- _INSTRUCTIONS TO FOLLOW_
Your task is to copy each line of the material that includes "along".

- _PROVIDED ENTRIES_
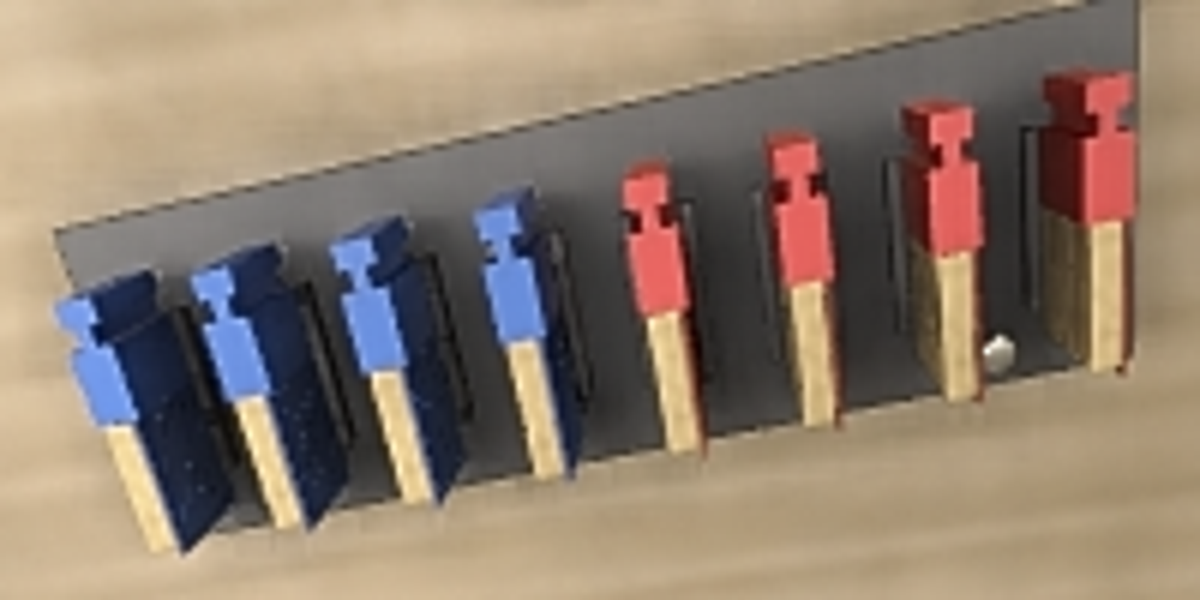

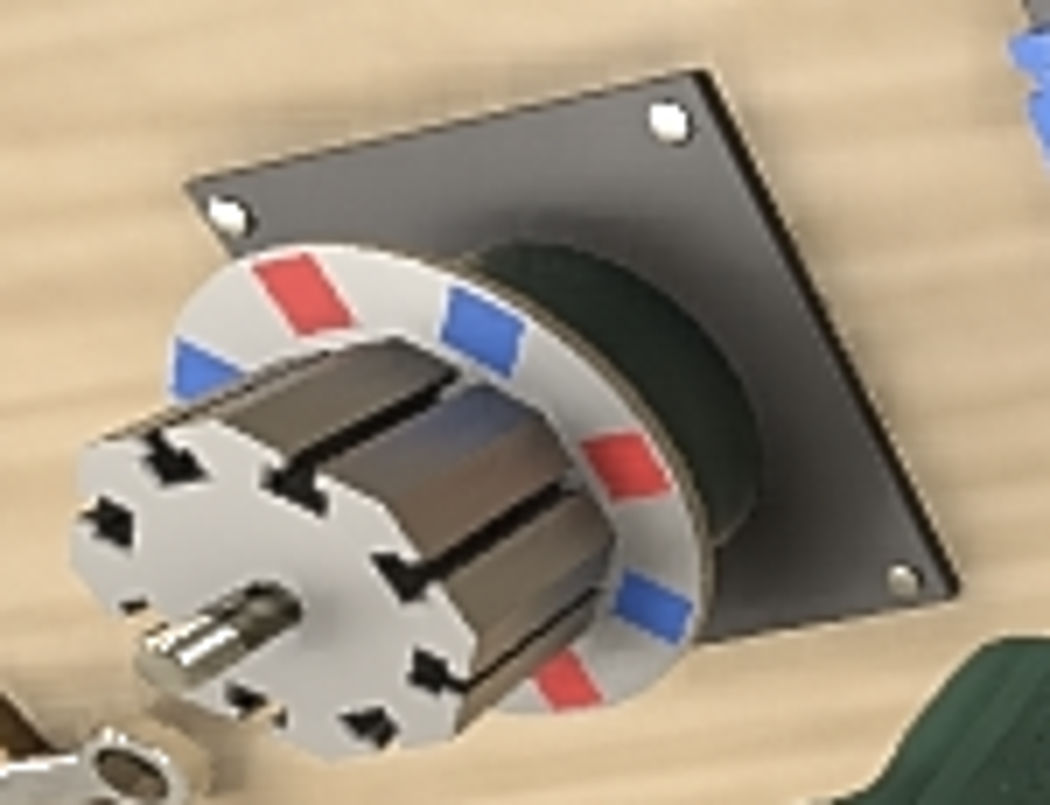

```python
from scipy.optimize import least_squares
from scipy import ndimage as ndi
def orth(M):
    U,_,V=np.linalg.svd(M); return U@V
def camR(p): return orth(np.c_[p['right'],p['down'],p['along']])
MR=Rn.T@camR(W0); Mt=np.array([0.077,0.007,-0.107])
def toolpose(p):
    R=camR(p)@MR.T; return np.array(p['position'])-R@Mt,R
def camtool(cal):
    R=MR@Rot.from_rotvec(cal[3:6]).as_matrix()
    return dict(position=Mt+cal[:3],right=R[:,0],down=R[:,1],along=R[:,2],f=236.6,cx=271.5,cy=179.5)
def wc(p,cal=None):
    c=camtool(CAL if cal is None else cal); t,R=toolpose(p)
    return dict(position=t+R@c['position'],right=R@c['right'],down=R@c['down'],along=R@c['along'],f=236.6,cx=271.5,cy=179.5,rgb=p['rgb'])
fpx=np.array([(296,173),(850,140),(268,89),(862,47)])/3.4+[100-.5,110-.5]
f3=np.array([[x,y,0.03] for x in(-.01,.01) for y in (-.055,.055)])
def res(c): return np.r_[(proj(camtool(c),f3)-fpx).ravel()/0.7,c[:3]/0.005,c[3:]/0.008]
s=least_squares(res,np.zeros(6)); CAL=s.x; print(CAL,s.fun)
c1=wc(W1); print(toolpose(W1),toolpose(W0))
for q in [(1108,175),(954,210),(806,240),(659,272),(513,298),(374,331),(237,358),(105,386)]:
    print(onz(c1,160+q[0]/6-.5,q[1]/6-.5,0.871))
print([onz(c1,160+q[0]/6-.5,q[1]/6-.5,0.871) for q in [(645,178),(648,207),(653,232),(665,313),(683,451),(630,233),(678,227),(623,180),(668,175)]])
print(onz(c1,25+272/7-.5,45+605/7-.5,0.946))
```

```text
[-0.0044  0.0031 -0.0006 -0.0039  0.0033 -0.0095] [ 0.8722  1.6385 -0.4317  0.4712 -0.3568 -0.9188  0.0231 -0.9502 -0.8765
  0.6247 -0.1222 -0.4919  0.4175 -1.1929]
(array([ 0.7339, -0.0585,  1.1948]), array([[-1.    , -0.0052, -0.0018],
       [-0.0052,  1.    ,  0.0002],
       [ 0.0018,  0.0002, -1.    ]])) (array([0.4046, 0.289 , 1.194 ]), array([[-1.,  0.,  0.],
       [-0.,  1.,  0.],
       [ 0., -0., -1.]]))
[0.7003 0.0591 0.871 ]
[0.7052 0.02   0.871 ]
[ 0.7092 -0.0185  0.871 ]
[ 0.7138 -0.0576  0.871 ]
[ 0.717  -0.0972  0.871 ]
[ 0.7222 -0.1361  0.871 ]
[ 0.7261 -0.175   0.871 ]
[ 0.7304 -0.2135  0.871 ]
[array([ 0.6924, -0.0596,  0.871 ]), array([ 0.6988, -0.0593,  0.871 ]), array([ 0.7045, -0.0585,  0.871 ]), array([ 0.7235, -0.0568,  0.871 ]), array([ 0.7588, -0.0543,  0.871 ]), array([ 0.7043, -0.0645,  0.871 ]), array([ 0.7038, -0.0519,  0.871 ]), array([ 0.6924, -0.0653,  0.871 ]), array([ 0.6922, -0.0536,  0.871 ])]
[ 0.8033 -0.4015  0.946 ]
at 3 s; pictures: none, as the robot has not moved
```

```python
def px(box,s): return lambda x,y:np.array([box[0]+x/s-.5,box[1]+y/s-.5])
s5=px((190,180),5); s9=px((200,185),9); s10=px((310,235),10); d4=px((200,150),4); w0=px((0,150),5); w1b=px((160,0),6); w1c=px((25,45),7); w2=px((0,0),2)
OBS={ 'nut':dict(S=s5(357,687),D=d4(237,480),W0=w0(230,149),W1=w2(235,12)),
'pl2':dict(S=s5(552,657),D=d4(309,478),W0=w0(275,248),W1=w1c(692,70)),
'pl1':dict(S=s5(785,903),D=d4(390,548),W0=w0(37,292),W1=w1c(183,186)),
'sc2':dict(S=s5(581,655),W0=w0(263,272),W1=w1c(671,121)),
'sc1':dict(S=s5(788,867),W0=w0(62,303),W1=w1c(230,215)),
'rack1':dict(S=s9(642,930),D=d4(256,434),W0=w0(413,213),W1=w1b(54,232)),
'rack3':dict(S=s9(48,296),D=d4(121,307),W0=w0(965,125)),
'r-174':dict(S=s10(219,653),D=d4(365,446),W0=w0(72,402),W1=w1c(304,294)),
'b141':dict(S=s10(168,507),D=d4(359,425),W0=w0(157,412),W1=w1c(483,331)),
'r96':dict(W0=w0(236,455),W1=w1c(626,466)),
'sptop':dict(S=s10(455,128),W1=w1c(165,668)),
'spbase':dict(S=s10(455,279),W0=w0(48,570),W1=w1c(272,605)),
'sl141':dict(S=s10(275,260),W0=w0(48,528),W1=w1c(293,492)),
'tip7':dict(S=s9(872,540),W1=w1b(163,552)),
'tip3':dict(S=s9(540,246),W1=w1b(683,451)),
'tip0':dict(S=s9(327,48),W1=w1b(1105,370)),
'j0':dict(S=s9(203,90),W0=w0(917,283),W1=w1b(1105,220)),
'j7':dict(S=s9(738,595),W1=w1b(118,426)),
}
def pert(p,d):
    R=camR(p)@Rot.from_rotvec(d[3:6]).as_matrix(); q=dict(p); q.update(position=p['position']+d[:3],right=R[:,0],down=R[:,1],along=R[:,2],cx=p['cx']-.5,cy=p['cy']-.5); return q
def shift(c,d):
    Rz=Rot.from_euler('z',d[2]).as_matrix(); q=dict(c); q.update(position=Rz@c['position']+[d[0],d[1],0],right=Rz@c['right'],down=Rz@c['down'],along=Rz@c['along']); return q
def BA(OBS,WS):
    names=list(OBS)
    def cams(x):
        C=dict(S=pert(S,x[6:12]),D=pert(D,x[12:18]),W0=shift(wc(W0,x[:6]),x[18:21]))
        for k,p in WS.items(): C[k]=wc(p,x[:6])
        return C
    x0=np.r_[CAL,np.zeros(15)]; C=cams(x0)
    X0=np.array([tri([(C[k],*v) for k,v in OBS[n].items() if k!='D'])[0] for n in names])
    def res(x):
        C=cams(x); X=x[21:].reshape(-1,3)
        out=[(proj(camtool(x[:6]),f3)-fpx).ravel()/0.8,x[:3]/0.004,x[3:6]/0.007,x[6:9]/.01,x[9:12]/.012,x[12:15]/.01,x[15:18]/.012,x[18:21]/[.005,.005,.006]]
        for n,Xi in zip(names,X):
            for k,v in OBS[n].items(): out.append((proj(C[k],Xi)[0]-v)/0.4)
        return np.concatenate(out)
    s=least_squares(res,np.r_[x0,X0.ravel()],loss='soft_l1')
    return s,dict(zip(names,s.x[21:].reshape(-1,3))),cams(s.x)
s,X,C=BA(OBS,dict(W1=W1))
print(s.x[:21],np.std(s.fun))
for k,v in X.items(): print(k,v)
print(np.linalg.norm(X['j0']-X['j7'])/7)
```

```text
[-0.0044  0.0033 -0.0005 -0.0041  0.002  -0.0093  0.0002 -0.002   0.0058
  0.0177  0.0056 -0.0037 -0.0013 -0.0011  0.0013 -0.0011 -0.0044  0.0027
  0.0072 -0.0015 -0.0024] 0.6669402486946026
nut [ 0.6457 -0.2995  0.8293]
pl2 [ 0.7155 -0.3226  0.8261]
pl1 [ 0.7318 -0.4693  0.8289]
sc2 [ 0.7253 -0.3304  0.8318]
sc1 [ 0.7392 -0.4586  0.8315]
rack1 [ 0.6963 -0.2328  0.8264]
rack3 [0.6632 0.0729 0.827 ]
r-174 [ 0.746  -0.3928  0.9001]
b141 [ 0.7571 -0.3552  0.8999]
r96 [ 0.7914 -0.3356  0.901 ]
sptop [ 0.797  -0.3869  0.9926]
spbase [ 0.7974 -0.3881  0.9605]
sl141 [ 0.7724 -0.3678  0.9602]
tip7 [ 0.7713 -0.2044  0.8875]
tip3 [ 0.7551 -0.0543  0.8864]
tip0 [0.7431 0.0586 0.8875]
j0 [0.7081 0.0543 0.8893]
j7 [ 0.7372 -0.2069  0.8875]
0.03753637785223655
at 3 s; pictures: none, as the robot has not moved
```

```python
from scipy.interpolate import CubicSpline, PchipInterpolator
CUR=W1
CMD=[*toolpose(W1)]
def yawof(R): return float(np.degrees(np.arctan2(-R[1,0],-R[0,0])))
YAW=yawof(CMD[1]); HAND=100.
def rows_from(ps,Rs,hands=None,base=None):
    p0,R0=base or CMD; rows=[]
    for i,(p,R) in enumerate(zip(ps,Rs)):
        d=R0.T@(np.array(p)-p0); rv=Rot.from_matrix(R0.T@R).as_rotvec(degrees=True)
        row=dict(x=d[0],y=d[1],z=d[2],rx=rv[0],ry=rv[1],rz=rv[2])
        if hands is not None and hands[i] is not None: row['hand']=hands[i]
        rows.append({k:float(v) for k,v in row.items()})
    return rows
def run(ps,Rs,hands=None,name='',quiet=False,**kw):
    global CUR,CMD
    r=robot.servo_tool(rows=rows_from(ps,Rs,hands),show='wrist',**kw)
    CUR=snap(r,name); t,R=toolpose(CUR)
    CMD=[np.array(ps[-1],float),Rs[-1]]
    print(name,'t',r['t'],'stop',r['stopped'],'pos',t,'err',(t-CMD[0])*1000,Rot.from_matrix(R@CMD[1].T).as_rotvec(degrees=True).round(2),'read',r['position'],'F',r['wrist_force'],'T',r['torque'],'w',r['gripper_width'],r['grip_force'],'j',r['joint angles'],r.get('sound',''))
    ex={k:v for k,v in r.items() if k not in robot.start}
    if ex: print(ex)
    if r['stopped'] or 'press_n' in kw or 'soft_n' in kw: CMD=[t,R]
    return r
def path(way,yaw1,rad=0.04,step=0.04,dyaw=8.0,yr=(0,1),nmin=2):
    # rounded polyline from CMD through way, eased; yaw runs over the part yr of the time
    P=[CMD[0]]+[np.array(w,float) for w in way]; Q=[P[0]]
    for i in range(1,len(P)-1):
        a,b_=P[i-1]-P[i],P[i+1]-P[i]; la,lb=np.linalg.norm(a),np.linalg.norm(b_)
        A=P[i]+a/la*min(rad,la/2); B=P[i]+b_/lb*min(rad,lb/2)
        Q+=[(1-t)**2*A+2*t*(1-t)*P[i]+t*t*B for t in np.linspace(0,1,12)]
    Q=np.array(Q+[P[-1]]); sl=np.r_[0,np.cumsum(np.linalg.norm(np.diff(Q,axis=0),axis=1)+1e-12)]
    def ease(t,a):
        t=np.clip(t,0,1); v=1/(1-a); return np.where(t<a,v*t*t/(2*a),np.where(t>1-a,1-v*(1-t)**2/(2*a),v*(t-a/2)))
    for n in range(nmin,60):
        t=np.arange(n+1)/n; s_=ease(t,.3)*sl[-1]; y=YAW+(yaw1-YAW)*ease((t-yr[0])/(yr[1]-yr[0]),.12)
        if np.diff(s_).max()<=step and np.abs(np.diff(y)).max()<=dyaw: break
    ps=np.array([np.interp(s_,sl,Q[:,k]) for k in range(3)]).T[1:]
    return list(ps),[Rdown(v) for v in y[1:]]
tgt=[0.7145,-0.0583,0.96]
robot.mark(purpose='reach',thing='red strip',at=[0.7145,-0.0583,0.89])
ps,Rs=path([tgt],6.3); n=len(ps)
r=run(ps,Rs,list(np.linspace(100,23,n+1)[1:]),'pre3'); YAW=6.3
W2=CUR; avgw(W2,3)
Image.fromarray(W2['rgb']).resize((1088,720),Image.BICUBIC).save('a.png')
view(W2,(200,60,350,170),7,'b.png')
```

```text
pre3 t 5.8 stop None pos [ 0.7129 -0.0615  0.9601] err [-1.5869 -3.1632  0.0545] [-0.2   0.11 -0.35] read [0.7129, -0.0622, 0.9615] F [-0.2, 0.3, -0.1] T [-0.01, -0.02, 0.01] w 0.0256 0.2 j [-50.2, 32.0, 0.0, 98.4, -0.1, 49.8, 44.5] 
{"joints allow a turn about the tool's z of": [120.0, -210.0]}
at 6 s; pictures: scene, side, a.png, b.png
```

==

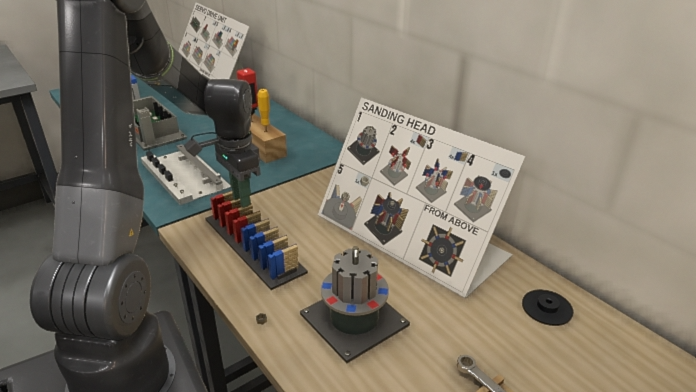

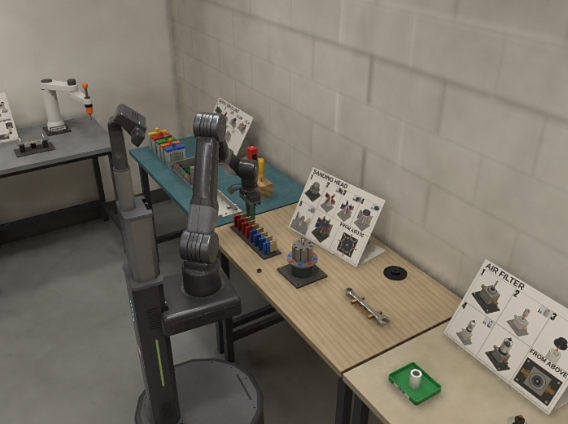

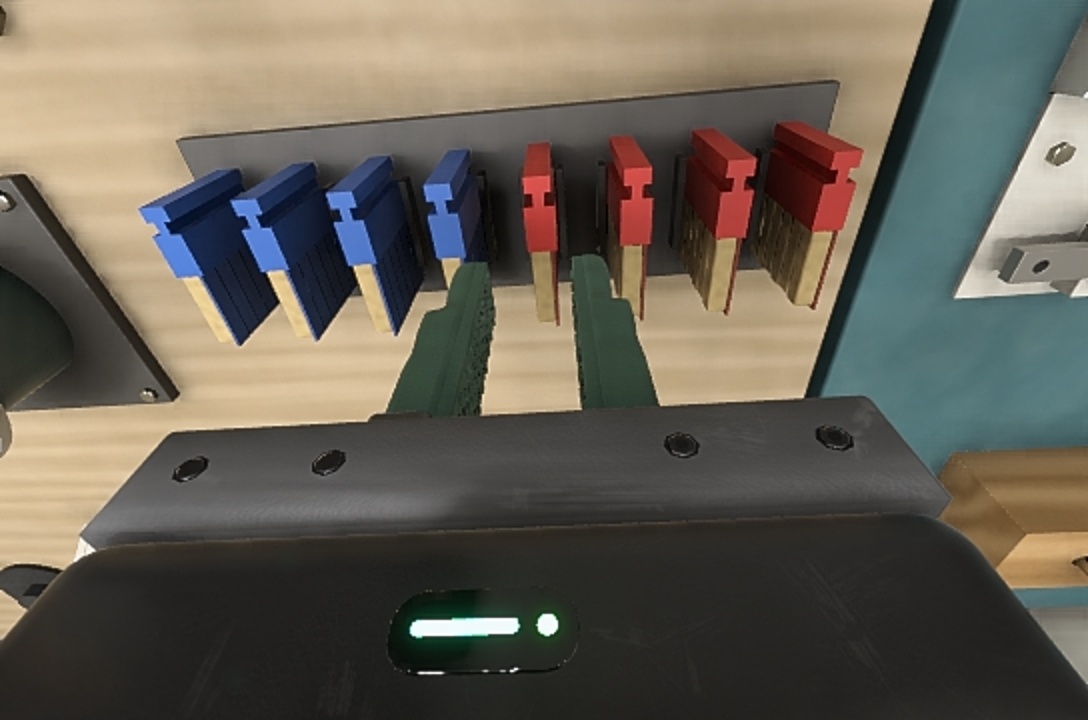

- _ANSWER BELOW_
def camR(p): return orth(np.c_[p['right'],p['down'],p['along']])
    return dict(position=Mt+cal[:3],right=R[:,0],down=R[:,1],along=R[:,2],f=236.6,cx=271.5,cy=179.5)
    return dict(position=t+R@c['position'],right=R@c['right'],down=R@c['down'],along=R@c['along'],f=236.6,cx=271.5,cy=179.5,rgb=p['rgb'])
    R=camR(p)@Rot.from_rotvec(d[3:6]).as_matrix(); q=dict(p); q.update(position=p['position']+d[:3],right=R[:,0],down=R[:,1],along=R[:,2],cx=p['cx']-.5,cy=p['cy']-.5); return q
    Rz=Rot.from_euler('z',d[2]).as_matrix(); q=dict(c); q.update(position=Rz@c['position']+[d[0],d[1],0],right=Rz@c['right'],down=Rz@c['down'],along=Rz@c['along']); return q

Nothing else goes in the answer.